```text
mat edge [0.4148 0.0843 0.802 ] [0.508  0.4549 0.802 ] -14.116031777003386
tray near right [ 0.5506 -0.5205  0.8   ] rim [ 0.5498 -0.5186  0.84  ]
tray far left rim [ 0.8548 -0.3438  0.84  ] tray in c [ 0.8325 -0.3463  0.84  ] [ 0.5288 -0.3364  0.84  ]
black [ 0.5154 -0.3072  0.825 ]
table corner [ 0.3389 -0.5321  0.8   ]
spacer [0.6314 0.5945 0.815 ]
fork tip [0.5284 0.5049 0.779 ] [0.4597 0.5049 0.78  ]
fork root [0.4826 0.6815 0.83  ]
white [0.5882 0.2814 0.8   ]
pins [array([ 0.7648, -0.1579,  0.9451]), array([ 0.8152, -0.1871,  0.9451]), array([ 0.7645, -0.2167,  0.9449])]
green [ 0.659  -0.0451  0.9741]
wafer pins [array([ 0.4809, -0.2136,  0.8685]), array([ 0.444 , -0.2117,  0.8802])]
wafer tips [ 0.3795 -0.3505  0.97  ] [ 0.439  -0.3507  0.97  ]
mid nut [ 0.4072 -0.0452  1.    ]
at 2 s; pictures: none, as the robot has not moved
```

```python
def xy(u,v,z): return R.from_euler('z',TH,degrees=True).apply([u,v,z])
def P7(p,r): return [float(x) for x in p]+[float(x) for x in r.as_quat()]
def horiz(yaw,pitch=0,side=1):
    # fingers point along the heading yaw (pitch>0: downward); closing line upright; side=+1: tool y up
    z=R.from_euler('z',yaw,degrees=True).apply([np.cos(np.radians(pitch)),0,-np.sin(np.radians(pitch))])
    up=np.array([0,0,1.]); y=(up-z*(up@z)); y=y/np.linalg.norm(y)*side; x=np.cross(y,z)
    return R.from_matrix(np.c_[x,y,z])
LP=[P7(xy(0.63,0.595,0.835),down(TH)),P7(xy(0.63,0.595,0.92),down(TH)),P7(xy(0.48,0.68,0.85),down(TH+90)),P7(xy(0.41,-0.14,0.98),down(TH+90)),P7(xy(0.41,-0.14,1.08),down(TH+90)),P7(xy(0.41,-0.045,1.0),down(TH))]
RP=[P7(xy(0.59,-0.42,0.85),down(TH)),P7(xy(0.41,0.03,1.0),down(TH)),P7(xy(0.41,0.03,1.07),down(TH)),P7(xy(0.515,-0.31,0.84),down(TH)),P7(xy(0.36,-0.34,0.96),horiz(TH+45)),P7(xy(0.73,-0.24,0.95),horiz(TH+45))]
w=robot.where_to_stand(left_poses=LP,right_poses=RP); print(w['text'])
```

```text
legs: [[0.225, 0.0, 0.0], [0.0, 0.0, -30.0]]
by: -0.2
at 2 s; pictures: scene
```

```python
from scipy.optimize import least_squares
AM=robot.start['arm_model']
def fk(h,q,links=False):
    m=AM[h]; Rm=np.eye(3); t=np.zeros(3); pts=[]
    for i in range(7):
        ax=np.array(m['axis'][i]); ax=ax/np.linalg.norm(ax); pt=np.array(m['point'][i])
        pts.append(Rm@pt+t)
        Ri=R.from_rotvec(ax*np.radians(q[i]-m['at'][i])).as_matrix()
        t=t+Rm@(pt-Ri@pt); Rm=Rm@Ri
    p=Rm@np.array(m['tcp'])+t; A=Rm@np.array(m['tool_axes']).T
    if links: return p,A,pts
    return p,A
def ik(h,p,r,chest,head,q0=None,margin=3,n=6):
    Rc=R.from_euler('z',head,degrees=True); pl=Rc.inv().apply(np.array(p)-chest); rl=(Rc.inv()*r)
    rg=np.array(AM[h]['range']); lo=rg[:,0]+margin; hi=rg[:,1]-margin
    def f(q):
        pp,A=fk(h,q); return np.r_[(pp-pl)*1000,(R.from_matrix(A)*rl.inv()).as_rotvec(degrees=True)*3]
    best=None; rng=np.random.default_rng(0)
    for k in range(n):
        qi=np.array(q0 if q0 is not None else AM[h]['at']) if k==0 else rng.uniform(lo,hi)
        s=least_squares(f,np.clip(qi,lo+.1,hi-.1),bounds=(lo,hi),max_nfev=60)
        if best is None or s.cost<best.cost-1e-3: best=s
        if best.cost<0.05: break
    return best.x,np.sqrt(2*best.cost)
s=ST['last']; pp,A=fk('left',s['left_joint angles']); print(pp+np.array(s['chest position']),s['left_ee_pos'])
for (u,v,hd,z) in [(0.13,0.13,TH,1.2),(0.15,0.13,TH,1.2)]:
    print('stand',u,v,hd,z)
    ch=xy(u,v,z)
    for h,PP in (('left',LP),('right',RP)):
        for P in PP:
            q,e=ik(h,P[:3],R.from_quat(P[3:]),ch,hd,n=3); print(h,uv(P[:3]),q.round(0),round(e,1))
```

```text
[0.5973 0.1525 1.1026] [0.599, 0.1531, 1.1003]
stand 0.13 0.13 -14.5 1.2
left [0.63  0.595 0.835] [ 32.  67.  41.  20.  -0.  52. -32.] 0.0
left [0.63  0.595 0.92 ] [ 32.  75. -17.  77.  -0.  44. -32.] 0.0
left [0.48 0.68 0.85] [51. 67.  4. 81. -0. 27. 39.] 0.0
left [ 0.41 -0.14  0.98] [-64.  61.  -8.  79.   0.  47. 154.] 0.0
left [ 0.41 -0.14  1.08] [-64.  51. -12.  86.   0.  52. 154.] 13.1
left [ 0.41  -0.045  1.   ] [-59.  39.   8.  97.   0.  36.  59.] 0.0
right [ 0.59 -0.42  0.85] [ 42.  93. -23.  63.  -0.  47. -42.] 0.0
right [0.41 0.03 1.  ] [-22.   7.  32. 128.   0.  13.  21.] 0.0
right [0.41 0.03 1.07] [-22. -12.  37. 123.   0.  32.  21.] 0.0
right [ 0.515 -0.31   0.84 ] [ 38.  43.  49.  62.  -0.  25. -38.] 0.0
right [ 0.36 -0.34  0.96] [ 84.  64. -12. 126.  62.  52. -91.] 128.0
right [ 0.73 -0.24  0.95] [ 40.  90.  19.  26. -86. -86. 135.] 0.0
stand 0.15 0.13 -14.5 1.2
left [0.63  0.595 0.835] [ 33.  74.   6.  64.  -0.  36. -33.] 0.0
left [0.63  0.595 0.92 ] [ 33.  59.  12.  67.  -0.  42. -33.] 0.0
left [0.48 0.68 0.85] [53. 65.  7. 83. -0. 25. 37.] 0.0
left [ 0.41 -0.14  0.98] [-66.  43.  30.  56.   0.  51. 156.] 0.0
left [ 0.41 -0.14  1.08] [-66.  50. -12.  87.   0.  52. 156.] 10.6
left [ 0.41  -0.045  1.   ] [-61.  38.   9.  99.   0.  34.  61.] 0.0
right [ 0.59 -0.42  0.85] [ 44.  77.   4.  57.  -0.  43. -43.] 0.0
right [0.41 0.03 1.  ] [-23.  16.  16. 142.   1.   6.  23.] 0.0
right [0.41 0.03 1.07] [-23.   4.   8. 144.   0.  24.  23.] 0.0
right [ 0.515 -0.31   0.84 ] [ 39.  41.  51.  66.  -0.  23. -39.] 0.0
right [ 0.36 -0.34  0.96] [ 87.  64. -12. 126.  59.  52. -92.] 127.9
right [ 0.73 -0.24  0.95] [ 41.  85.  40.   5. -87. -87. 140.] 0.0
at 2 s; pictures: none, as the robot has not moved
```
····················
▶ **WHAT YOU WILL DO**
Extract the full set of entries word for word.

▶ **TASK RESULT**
```text
mat edge [0.4148 0.0843 0.802 ] [0.508  0.4549 0.802 ] -14.116031777003386
tray near right [ 0.5506 -0.5205  0.8   ] rim [ 0.5498 -0.5186  0.84  ]
tray far left rim [ 0.8548 -0.3438  0.84  ] tray in c [ 0.8325 -0.3463  0.84  ] [ 0.5288 -0.3364  0.84  ]
black [ 0.5154 -0.3072  0.825 ]
table corner [ 0.3389 -0.5321  0.8   ]
spacer [0.6314 0.5945 0.815 ]
fork tip [0.5284 0.5049 0.779 ] [0.4597 0.5049 0.78  ]
fork root [0.4826 0.6815 0.83  ]
white [0.5882 0.2814 0.8   ]
pins [array([ 0.7648, -0.1579,  0.9451]), array([ 0.8152, -0.1871,  0.9451]), array([ 0.7645, -0.2167,  0.9449])]
green [ 0.659  -0.0451  0.9741]
wafer pins [array([ 0.4809, -0.2136,  0.8685]), array([ 0.444 , -0.2117,  0.8802])]
wafer tips [ 0.3795 -0.3505  0.97  ] [ 0.439  -0.3507  0.97  ]
mid nut [ 0.4072 -0.0452  1.    ]
at 2 s; pictures: none, as the robot has not moved
```

```python
def xy(u,v,z): return R.from_euler('z',TH,degrees=True).apply([u,v,z])
def P7(p,r): return [float(x) for x in p]+[float(x) for x in r.as_quat()]
def horiz(yaw,pitch=0,side=1):
    # fingers point along the heading yaw (pitch>0: downward); closing line upright; side=+1: tool y up
    z=R.from_euler('z',yaw,degrees=True).apply([np.cos(np.radians(pitch)),0,-np.sin(np.radians(pitch))])
    up=np.array([0,0,1.]); y=(up-z*(up@z)); y=y/np.linalg.norm(y)*side; x=np.cross(y,z)
    return R.from_matrix(np.c_[x,y,z])
LP=[P7(xy(0.63,0.595,0.835),down(TH)),P7(xy(0.63,0.595,0.92),down(TH)),P7(xy(0.48,0.68,0.85),down(TH+90)),P7(xy(0.41,-0.14,0.98),down(TH+90)),P7(xy(0.41,-0.14,1.08),down(TH+90)),P7(xy(0.41,-0.045,1.0),down(TH))]
RP=[P7(xy(0.59,-0.42,0.85),down(TH)),P7(xy(0.41,0.03,1.0),down(TH)),P7(xy(0.41,0.03,1.07),down(TH)),P7(xy(0.515,-0.31,0.84),down(TH)),P7(xy(0.36,-0.34,0.96),horiz(TH+45)),P7(xy(0.73,-0.24,0.95),horiz(TH+45))]
w=robot.where_to_stand(left_poses=LP,right_poses=RP); print(w['text'])
```

```text
legs: [[0.225, 0.0, 0.0], [0.0, 0.0, -30.0]]
by: -0.2
at 2 s; pictures: scene
```

```python
from scipy.optimize import least_squares
AM=robot.start['arm_model']
def fk(h,q,links=False):
    m=AM[h]; Rm=np.eye(3); t=np.zeros(3); pts=[]
    for i in range(7):
        ax=np.array(m['axis'][i]); ax=ax/np.linalg.norm(ax); pt=np.array(m['point'][i])
        pts.append(Rm@pt+t)
        Ri=R.from_rotvec(ax*np.radians(q[i]-m['at'][i])).as_matrix()
        t=t+Rm@(pt-Ri@pt); Rm=Rm@Ri
    p=Rm@np.array(m['tcp'])+t; A=Rm@np.array(m['tool_axes']).T
    if links: return p,A,pts
    return p,A
def ik(h,p,r,chest,head,q0=None,margin=3,n=6):
    Rc=R.from_euler('z',head,degrees=True); pl=Rc.inv().apply(np.array(p)-chest); rl=(Rc.inv()*r)
    rg=np.array(AM[h]['range']); lo=rg[:,0]+margin; hi=rg[:,1]-margin
    def f(q):
        pp,A=fk(h,q); return np.r_[(pp-pl)*1000,(R.from_matrix(A)*rl.inv()).as_rotvec(degrees=True)*3]
    best=None; rng=np.random.default_rng(0)
    for k in range(n):
        qi=np.array(q0 if q0 is not None else AM[h]['at']) if k==0 else rng.uniform(lo,hi)
        s=least_squares(f,np.clip(qi,lo+.1,hi-.1),bounds=(lo,hi),max_nfev=60)
        if best is None or s.cost<best.cost-1e-3: best=s
        if best.cost<0.05: break
    return best.x,np.sqrt(2*best.cost)
s=ST['last']; pp,A=fk('left',s['left_joint angles']); print(pp+np.array(s['chest position']),s['left_ee_pos'])
for (u,v,hd,z) in [(0.13,0.13,TH,1.2),(0.15,0.13,TH,1.2)]:
    print('stand',u,v,hd,z)
    ch=xy(u,v,z)
    for h,PP in (('left',LP),('right',RP)):
        for P in PP:
            q,e=ik(h,P[:3],R.from_quat(P[3:]),ch,hd,n=3); print(h,uv(P[:3]),q.round(0),round(e,1))
```

```text
[0.5973 0.1525 1.1026] [0.599, 0.1531, 1.1003]
stand 0.13 0.13 -14.5 1.2
left [0.63  0.595 0.835] [ 32.  67.  41.  20.  -0.  52. -32.] 0.0
left [0.63  0.595 0.92 ] [ 32.  75. -17.  77.  -0.  44. -32.] 0.0
left [0.48 0.68 0.85] [51. 67.  4. 81. -0. 27. 39.] 0.0
left [ 0.41 -0.14  0.98] [-64.  61.  -8.  79.   0.  47. 154.] 0.0
left [ 0.41 -0.14  1.08] [-64.  51. -12.  86.   0.  52. 154.] 13.1
left [ 0.41  -0.045  1.   ] [-59.  39.   8.  97.   0.  36.  59.] 0.0
right [ 0.59 -0.42  0.85] [ 42.  93. -23.  63.  -0.  47. -42.] 0.0
right [0.41 0.03 1.  ] [-22.   7.  32. 128.   0.  13.  21.] 0.0
right [0.41 0.03 1.07] [-22. -12.  37. 123.   0.  32.  21.] 0.0
right [ 0.515 -0.31   0.84 ] [ 38.  43.  49.  62.  -0.  25. -38.] 0.0
right [ 0.36 -0.34  0.96] [ 84.  64. -12. 126.  62.  52. -91.] 128.0
right [ 0.73 -0.24  0.95] [ 40.  90.  19.  26. -86. -86. 135.] 0.0
stand 0.15 0.13 -14.5 1.2
left [0.63  0.595 0.835] [ 33.  74.   6.  64.  -0.  36. -33.] 0.0
left [0.63  0.595 0.92 ] [ 33.  59.  12.  67.  -0.  42. -33.] 0.0
left [0.48 0.68 0.85] [53. 65.  7. 83. -0. 25. 37.] 0.0
left [ 0.41 -0.14  0.98] [-66.  43.  30.  56.   0.  51. 156.] 0.0
left [ 0.41 -0.14  1.08] [-66.  50. -12.  87.   0.  52. 156.] 10.6
left [ 0.41  -0.045  1.   ] [-61.  38.   9.  99.   0.  34.  61.] 0.0
right [ 0.59 -0.42  0.85] [ 44.  77.   4.  57.  -0.  43. -43.] 0.0
right [0.41 0.03 1.  ] [-23.  16.  16. 142.   1.   6.  23.] 0.0
right [0.41 0.03 1.07] [-23.   4.   8. 144.   0.  24.  23.] 0.0
right [ 0.515 -0.31   0.84 ] [ 39.  41.  51.  66.  -0.  23. -39.] 0.0
right [ 0.36 -0.34  0.96] [ 87.  64. -12. 126.  59.  52. -92.] 127.9
right [ 0.73 -0.24  0.95] [ 41.  85.  40.   5. -87. -87. 140.] 0.0
at 2 s; pictures: none, as the robot has not moved
```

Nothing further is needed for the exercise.